= Irene Angelina (daughter of Alexios III Angelos) =

Irene Angelina was a Byzantine princess, and the eldest daughter of Emperor Alexios III Angelos, and Euphrosyne Doukaina Kamatera. She was married to the sebastokrator Alexios Palaiologos, her father's appointed heir.

==Biography==
Irene was born sometime before the accession of her father Alexios, who in 1195 staged a coup against his brother Isaac II and seized the imperial throne. By this time, she was already married to Andronikos Kontostephanos, an older noble who, according to Choniates, was a relative of her mother.

Andronikos Kontostephanos had died by 1196, having retired to a monastery shortly before. Around 1198, the emperor decided to marry the widowed Irene to the sebastokrator Alexios Palaiologos. Alexios III, who had no sons, planned to obtain an heir to the throne through this marriage in the person of his new son-in-law. Thus in the summer of 1199, Irene and Alexios Palaiologos were married, and Irene received the title of empress (basilissa) while Alexios received the title of Despot.

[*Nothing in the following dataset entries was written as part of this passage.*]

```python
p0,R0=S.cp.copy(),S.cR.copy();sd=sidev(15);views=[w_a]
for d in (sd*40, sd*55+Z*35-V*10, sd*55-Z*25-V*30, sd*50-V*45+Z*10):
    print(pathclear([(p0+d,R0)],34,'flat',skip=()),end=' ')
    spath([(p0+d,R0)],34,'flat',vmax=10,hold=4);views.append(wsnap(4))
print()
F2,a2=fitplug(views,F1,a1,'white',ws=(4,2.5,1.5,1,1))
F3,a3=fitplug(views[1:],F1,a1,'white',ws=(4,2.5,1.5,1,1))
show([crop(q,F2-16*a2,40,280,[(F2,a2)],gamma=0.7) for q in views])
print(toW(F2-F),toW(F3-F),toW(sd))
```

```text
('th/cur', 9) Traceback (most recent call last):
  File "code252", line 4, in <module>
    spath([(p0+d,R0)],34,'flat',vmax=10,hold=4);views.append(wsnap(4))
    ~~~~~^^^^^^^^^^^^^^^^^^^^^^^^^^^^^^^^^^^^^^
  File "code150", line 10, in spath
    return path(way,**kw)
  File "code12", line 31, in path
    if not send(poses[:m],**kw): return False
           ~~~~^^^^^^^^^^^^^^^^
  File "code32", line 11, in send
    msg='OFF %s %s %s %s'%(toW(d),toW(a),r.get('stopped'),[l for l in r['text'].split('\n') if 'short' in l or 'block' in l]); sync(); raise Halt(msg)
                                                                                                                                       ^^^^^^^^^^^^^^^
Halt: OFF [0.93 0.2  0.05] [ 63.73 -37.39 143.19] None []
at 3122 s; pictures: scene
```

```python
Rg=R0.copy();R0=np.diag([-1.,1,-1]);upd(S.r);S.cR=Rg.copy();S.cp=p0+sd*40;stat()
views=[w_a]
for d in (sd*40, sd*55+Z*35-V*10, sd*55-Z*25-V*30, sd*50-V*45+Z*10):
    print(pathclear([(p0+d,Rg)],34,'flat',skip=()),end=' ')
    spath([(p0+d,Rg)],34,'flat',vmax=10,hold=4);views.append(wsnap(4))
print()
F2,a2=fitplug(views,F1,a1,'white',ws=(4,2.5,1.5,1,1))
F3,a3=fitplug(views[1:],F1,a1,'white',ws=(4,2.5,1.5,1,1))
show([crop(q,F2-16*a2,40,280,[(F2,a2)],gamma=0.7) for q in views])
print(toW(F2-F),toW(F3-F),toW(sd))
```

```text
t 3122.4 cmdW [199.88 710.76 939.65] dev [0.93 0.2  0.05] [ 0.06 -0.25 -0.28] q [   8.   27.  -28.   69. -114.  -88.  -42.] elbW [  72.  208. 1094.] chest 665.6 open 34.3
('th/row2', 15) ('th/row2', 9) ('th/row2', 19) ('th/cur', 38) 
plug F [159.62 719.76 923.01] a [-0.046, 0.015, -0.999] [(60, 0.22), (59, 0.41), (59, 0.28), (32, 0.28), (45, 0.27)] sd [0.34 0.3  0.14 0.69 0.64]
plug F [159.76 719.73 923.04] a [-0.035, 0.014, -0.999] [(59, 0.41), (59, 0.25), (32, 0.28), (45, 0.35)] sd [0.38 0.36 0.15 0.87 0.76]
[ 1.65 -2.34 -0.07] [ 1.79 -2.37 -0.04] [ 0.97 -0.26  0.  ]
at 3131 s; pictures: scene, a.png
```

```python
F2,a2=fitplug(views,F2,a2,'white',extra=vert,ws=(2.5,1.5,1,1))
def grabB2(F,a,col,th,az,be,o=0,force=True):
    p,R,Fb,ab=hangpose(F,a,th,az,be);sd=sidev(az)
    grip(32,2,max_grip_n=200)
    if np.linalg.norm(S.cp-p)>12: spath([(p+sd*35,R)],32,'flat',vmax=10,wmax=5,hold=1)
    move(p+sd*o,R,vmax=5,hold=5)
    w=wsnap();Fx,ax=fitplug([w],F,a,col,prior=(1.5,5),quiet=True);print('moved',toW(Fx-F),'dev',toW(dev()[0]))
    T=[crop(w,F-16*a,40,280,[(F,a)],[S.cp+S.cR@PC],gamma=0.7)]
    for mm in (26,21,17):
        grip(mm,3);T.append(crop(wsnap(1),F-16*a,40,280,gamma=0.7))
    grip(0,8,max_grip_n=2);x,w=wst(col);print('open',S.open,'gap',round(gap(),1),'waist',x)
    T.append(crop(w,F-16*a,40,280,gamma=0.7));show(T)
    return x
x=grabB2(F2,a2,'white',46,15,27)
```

Irene also outlived her second husband who died in 1203. She retired to a monastery where she died at an unknown date.

==Issue and Legacy==

The marriage of Irene and Alexios Palaiologos produced one daughter, Theodora Angelina Palaiologos, who in 1216 married the Grand Domestic Andronikos Palaiologos, they in turn, were the parents of Michael VIII Palaiologos, ths first emperor of the dynasty.

Through her daughter, Irene Angelina was an ancestor of every Byzantine emperor until the fall of the empire in 1453.